UM-CAC's Art Patch Project will give away the art of more than forty different artists and over 100 different designs to demonstrate the variety of artists missing from public spaces in Chicago. The Art Patch Project is on-going and will continue to add artists and designs until artists have attained their full First Amendment right to survive by selling art in public. The art-patches will be given away at public events and exhibited in a series of traveling exhibits planned for years to come. This long range project is designed to educate the public about First Amendment rights and our fight for expressive freedom in Chicago.
The peddlers license and Chicago's Park District policies that prevent artists from selling their art in public have destroyed street art culture in Chicago. Chris Drew, Executive Director of UM-CAC, says, “Artists have more opportunities to survive by their art in traditionally repressive Moscow than we have in Chicago where the First Amendment is supposed to protect our speech right to survive by selling our art in public. Not one free open-air arts market exists in Chicago where artists can sell their work. None – zero – zilch!”

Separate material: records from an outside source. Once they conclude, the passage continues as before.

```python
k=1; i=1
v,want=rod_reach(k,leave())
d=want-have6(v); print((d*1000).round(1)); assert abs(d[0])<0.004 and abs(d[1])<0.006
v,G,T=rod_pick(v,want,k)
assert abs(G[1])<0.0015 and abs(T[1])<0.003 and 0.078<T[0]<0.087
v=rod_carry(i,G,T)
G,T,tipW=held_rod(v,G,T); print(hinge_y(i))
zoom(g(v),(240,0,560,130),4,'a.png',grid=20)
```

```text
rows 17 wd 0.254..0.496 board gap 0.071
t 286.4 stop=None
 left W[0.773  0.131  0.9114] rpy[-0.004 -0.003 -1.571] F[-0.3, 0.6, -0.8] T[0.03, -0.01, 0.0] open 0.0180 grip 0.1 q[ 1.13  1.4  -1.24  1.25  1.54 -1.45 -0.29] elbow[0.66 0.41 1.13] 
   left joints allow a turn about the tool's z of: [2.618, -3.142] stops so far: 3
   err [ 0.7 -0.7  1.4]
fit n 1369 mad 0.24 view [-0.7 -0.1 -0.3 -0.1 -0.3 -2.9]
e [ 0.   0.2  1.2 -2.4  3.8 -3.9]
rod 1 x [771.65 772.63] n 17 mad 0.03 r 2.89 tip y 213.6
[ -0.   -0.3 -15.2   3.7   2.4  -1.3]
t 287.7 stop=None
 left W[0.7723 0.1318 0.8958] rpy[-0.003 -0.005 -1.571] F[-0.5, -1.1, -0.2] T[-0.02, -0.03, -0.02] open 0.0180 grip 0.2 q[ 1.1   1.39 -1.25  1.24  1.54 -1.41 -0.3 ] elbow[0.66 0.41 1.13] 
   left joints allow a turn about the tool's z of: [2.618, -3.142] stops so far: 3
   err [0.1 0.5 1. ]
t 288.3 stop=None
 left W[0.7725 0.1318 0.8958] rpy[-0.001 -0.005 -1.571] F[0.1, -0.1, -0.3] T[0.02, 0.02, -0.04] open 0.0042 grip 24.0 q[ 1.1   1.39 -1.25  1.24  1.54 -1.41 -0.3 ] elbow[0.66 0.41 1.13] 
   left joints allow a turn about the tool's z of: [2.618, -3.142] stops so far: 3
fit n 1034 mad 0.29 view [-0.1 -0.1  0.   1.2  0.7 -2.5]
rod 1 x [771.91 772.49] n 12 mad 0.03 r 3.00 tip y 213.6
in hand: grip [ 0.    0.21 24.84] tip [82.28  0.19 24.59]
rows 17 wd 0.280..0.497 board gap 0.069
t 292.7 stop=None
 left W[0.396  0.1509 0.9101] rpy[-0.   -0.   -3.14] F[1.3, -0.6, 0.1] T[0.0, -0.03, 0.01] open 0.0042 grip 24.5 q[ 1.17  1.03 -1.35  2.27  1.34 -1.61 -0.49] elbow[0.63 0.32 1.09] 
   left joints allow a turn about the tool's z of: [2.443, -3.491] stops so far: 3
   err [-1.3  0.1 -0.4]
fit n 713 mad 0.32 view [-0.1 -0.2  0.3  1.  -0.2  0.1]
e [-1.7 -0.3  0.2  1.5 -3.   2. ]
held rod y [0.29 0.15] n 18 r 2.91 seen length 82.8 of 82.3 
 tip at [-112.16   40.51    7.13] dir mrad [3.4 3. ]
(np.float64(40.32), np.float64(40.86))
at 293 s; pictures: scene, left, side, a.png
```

The Art Patch Project invites artists to submit art to be printed on cloth by volunteers and given away to educate citizens that artists are absent from public view due to unconstitutional laws and policies in Chicago. The goal of the Art Patch Project is to increase support for common sense laws to make Chicago more friendly to artists through allowing artists to survive by selling art in public and to create enjoyable art scenes which enable the public to meet artists presently hidden in their midst.
During these difficult economic times it is important for cities to help their citizens survive and create their own jobs by increasing the freedom to use public space for legitimate public purposes. Allowing speech vendors their First Amendment rights makes great economic sense. The artist who makes a dollar spends a dollar. The arts encourage greater enjoyment from life increasing the attractiveness of a city. Tourists like to meet a city's artists and want to discover its local character. Those who would ban artists from public spaces have a narrow vision of the City and do not demonstrate a concern for free-speech. Art has an important role to play in our society. Chicago can't continue to force artists to be marginalized.
Apparently not everyone in Chicago shares Mr. Drew's enthusiasm for street art culture. Presently, the State of Illinois is prosecuting Mr. Drew on a charge one step below attempted murder after he was arrested for selling art for $1 on State Street. Mr. Drew audio-recorded his own arrest. In 47 other states this is legal but in Illinois since 1994 it is not. The ACLU is suing Cook County State's Attorney in federal court for prosecuting Mr. Drew and others on wiretapping charges for audio-recording police in public. They are defending your right to monitor police in public.
Fighting for artists' rights has led Mr. Drew to fight for your basic rights. That's one of the roles of art in society. Stop by and see him at work giving away art at noon at State and Lake on December 21st. Make up your own mind if Chris Drew deserves up to 15 years in prison for the work he does out of love for Chicago and its artists.